Une carte d'identité à deux puces contre la fraude
Après le passeport et avant le permis de conduire, la carte d'identité biométrique devrait bientôt voir le jour.
À l'instar du passeport, la carte d'identité prend le chemin de la biométrie. Les 27 avril, le Sénat examinera une proposition de loi, présentée par les sénateurs Lecerf et Houel, "relative à la protection de l'identité". L'idée est d'équiper cette carte d'identité nouvelle génération de deux puces : la première stockerait les informations d'état civil de son propriétaire (nom, prénoms, sexe, date de naissance, lieu de naissance, adresse) et certaines caractéristiques physiques (taille, couleur des yeux, photographie, empreintes digitales). La seconde, facultative, s'adresse surtout aux adeptes des transactions en ligne. Grâce à la signature électronique, elle deviendra un instrument d'authentification lors de démarches administratives et de transactions commerciales sur Internet.
Renforcer la sécurité et la confiance numérique
"Pour la première fois, le lien entre une personne et le document d'identité qu'elle possède va être établi alors que, jusqu'à présent, on considérait que le document d'identité était la personne", commente Christophe Naudin, chercheur au département de recherche sur les menaces criminelles contemporaines à l'université Paris 2. Cela va calmer les tentatives de se faire passer pour quelqu'un d'autre."

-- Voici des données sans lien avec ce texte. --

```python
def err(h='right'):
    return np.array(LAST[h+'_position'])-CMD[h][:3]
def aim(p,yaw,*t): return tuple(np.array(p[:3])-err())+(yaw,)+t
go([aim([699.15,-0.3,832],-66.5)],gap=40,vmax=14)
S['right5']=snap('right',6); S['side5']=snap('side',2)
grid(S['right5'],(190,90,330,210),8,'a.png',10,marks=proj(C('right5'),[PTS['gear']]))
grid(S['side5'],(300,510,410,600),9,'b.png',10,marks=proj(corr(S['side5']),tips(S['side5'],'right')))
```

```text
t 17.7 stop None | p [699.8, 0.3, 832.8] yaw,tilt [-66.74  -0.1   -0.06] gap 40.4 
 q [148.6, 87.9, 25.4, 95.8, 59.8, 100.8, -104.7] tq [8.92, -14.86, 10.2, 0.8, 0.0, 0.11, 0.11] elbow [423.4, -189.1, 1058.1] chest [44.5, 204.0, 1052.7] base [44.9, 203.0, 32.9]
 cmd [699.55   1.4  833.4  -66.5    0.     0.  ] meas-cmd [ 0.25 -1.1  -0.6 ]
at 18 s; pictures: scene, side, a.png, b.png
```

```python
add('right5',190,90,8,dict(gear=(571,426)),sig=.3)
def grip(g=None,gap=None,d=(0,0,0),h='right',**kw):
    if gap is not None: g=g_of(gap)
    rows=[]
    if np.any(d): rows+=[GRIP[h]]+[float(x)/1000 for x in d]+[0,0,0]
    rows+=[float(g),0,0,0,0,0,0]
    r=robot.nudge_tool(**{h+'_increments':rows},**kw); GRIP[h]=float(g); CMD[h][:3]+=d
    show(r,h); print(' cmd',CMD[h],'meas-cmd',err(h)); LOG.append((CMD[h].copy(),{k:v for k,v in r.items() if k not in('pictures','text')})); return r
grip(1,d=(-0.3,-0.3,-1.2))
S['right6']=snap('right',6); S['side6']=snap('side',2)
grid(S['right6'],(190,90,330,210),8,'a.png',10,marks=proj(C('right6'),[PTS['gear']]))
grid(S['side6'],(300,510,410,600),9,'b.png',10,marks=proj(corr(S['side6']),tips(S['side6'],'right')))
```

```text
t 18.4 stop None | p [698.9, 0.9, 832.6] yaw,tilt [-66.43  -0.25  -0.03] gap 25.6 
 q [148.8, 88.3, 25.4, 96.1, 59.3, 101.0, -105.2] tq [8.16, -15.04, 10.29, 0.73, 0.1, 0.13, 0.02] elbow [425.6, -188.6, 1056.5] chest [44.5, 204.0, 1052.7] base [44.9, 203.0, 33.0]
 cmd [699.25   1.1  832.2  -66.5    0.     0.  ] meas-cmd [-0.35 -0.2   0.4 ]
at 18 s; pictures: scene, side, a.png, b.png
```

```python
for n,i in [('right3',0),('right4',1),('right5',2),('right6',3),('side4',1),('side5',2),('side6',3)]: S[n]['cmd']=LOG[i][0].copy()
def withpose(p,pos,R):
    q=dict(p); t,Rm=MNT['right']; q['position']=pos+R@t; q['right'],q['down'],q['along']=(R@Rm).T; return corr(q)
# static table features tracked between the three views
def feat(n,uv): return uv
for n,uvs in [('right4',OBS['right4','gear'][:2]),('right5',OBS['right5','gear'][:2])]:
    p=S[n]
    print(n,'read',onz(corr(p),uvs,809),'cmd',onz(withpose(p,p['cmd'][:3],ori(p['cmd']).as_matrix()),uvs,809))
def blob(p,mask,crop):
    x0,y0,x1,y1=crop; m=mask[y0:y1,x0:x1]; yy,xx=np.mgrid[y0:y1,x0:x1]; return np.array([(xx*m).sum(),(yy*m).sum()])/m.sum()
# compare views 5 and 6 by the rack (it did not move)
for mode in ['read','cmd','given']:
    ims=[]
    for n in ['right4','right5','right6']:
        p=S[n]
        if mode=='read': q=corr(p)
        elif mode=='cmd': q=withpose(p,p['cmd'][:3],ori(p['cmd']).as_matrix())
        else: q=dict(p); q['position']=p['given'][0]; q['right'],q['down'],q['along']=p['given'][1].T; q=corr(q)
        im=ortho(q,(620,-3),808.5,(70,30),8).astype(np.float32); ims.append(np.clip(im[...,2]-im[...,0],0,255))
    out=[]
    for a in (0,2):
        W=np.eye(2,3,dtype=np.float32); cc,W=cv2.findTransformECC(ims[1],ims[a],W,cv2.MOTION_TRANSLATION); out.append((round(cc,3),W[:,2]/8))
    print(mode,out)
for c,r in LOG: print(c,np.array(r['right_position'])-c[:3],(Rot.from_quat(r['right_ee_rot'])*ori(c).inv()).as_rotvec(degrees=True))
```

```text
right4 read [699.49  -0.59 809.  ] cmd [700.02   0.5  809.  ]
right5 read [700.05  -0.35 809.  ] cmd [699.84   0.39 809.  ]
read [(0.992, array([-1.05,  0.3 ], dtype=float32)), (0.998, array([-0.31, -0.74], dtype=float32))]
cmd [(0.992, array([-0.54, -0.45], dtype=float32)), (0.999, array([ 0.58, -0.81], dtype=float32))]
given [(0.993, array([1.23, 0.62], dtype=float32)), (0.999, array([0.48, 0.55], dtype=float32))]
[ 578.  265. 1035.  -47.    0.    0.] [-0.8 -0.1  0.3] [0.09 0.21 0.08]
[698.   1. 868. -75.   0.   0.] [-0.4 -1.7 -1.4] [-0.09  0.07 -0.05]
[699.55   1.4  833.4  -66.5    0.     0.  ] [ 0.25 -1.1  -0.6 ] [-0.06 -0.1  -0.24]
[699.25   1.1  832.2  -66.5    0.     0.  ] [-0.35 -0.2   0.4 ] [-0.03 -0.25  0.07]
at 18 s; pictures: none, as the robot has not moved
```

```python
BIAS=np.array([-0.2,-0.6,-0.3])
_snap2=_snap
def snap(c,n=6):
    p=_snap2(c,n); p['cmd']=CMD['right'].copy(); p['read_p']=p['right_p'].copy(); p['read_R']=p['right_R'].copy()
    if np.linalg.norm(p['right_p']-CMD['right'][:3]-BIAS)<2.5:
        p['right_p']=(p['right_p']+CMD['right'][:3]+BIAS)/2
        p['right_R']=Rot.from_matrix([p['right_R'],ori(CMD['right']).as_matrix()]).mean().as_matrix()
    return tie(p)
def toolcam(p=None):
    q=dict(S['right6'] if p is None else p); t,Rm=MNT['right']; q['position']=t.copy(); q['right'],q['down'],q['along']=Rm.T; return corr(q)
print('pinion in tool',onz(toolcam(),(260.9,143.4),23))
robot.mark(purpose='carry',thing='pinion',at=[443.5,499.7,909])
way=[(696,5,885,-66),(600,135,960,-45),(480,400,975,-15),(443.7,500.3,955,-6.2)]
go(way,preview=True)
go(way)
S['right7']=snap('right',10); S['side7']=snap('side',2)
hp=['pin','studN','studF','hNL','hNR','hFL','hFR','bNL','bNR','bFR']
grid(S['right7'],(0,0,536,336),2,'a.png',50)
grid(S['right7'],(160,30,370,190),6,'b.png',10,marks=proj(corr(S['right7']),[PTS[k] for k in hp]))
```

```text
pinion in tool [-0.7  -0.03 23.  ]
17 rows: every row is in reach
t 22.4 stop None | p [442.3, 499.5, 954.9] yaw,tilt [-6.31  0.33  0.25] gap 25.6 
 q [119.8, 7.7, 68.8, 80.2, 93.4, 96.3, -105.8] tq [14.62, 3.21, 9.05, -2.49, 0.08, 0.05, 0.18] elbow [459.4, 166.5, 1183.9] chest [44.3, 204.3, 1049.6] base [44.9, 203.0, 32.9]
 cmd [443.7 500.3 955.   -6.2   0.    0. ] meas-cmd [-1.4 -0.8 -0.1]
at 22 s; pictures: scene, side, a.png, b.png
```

Quatorze mille plaintes pour usurpation d'identité ont été déposées en 2009, mais on estime à environ 200 000 le nombre de personnes annuellement victimes d'une infraction identitaire. Pis, souligne la proposition de loi, "dans le monde virtuel d'Internet, on évalue en 2009 en France à 400 000 le nombre d'usurpations d'identité et ce phénomène connaît une croissance particulièrement inquiétante". Ces chiffres correspondent au nombre de tentatives enregistrées pour se faire passer pour quelqu'un d'autre. À noter aussi qu'environ 88 000 personnes ont au moins deux identités. "Les délivrances indues de documents d'identité représentent encore en France une part importante des fraudes", note l'expert.
Base de données biométriques
La question de la sécurisation et de l'exploitation des données stockées dans la puce n'a pas échappé à ceux qui dénoncent les dérives du système, à travers notamment la création d'une base nationale de données biométriques. Les sénateurs proposent à cet égard un "traitement à caractère personnel facilitant le recueil et la conservation" des données, pour une utilisation strictement réservée à l'identification de son propriétaire. Tout dépendra donc des garanties que posera le texte pour éviter que les données soient utilisées à d'autres fins, notamment policières. Une pétition internationale, à laquelle se sont joints, pour la France, la Quadrature du Net et Privacy France, appelle le Conseil de l'Europe à examiner les conditions dans lesquelles s'effectuent le prélèvement et le stockage des données biométriques par les États membres. L'objectif est de s'assurer que les garanties fondamentales et les critères de proportionnalité, de subsidiarité et de sécurité sont respectés. Pour Simon Davies, fondateur de Privacy International, "dans une société démocratique, la collecte et le stockage des données biométriques de toute une population constituent une atteinte disproportionnée à la vie privée, mais également à d'autres droits, comme la présomption d'innocence".
Pourtant, affirment, pour leur part, les défenseurs du système, celui-ci ira dans le sens d'un renforcement des libertés individuelles. "Contrairement à ce que l'on pense, la biométrie est la protection de l'identité et la défense de plus de libertés individuelles et collectives, explique Christophe Naudin. On ne peut pas tricher sur la biométrie comme on peut le faire sur l'identité administrative. Le seul risque serait d'attribuer une identité à quelqu'un qui ne devrait pas l'avoir." En outre, de mémoire d'expert, il n'y aurait jamais eu de fraudes sur un dispositif d'empreintes digitales.
Bientôt un permis de conduire biométrique
Le permis de conduire biométrique est également dans les tuyaux législatifs. Dès 2013, une carte à puce, dotée de sa photo numérisée et gravée, de sa signature électronique et "éventuellement" de ses empreintes digitales, remplacera progressivement le papier rose en application d'une directive européenne du 21 décembre 2006. Ce nouveau permis permettra aussi de payer ses amendes et de connaître son solde de points. Il facilitera la répression des infractions commises au sein de l'UE. Mais la route est encore longue jusqu'à 2033, date à laquelle ce nouveau permis remplacera complètement le permis actuel.